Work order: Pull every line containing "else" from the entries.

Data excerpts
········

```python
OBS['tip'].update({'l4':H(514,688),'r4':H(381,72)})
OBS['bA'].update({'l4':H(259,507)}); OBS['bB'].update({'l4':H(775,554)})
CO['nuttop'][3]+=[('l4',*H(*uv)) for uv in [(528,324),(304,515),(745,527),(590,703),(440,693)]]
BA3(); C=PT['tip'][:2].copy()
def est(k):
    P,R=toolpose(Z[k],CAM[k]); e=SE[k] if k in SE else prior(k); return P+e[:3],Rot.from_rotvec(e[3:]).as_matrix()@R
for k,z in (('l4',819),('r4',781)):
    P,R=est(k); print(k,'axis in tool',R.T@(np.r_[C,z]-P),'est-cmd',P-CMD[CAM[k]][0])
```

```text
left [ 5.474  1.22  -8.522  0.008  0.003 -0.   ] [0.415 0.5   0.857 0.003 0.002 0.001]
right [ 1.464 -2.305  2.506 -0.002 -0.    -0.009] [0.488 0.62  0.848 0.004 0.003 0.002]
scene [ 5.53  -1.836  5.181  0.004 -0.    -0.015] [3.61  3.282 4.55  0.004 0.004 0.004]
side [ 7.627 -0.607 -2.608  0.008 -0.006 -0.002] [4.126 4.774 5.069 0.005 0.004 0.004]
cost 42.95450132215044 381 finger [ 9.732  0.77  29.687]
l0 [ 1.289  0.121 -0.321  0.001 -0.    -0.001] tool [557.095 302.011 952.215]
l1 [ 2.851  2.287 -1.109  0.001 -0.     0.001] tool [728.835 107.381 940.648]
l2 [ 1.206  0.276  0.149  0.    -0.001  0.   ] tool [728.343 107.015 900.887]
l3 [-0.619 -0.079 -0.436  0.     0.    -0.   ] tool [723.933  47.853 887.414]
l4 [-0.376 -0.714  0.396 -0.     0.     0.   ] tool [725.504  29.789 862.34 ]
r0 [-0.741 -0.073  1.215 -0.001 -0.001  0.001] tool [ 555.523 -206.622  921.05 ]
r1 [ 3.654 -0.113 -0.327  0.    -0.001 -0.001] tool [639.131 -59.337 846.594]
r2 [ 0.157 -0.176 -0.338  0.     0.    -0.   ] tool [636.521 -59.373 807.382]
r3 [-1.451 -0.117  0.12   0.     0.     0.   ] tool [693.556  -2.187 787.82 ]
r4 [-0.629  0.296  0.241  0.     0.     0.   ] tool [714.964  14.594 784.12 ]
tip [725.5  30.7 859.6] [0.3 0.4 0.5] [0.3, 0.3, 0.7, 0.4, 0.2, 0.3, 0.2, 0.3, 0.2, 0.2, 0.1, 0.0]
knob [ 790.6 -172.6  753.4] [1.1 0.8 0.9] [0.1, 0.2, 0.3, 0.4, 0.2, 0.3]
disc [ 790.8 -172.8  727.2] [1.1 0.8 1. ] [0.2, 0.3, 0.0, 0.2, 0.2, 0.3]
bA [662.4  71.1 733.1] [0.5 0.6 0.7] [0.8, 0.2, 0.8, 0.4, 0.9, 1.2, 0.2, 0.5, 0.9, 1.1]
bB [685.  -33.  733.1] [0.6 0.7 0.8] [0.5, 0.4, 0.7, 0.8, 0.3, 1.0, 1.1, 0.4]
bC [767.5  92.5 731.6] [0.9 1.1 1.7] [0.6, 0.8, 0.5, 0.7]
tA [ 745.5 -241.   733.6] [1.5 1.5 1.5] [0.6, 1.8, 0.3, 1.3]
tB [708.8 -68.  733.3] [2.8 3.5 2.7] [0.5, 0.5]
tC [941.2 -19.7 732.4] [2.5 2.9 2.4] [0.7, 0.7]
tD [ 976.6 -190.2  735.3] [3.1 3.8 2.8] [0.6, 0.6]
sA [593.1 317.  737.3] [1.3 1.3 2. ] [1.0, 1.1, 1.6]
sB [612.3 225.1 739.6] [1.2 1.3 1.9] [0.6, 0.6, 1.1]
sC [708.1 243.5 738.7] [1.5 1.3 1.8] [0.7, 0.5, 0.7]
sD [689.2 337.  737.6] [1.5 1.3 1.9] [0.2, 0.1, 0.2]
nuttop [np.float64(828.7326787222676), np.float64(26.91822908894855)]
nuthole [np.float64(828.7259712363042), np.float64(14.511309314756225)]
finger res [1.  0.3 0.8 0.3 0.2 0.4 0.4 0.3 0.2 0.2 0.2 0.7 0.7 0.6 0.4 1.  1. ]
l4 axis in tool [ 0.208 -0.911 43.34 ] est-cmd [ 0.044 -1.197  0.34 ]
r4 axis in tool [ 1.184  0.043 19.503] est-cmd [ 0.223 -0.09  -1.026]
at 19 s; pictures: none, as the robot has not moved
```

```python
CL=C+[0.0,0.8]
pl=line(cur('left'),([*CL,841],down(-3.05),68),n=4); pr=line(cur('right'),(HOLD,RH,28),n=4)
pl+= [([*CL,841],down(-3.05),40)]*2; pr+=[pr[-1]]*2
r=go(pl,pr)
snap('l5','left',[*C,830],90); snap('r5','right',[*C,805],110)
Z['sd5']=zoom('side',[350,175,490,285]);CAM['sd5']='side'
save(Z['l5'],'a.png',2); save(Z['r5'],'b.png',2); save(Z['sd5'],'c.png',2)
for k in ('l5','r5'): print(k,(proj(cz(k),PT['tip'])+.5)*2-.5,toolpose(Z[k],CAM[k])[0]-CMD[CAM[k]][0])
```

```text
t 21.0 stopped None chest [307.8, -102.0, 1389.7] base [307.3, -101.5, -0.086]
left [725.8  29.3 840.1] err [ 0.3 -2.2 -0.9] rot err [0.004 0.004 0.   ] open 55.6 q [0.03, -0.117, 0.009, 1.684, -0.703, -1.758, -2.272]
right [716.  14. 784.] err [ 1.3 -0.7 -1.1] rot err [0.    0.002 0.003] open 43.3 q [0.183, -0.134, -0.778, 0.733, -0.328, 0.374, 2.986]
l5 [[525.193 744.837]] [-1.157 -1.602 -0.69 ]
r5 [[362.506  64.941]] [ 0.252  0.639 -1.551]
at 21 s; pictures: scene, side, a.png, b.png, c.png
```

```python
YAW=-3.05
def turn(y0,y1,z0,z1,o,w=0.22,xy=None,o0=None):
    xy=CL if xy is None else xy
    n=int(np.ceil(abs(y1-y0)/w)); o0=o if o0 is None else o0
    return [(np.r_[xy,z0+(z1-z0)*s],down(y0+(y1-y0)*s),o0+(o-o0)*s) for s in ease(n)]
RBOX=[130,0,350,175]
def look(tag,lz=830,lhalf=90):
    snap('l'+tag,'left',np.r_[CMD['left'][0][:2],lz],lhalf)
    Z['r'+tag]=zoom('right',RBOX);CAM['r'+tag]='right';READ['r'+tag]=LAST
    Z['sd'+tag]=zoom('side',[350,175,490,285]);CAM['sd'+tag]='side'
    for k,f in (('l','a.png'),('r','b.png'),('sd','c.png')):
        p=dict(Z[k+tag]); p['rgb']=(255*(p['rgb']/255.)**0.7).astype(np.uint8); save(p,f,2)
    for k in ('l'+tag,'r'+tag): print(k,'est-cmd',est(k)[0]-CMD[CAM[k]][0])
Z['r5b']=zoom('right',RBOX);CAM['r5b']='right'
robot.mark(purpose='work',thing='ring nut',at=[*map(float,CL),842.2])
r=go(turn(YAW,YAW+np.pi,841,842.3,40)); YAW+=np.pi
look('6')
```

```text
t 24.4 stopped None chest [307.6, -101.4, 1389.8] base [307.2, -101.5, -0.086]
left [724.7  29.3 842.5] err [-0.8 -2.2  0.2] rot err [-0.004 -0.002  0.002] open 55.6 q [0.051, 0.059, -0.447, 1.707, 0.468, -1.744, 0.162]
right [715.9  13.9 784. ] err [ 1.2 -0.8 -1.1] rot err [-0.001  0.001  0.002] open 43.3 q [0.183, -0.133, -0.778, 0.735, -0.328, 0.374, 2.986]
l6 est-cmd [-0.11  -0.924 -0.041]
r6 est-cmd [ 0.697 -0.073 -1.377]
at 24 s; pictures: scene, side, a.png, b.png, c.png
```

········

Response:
    P,R=toolpose(Z[k],CAM[k]); e=SE[k] if k in SE else prior(k); return P+e[:3],Rot.from_rotvec(e[3:]).as_matrix()@R
    xy=CL if xy is None else xy
    n=int(np.ceil(abs(y1-y0)/w)); o0=o if o0 is None else o0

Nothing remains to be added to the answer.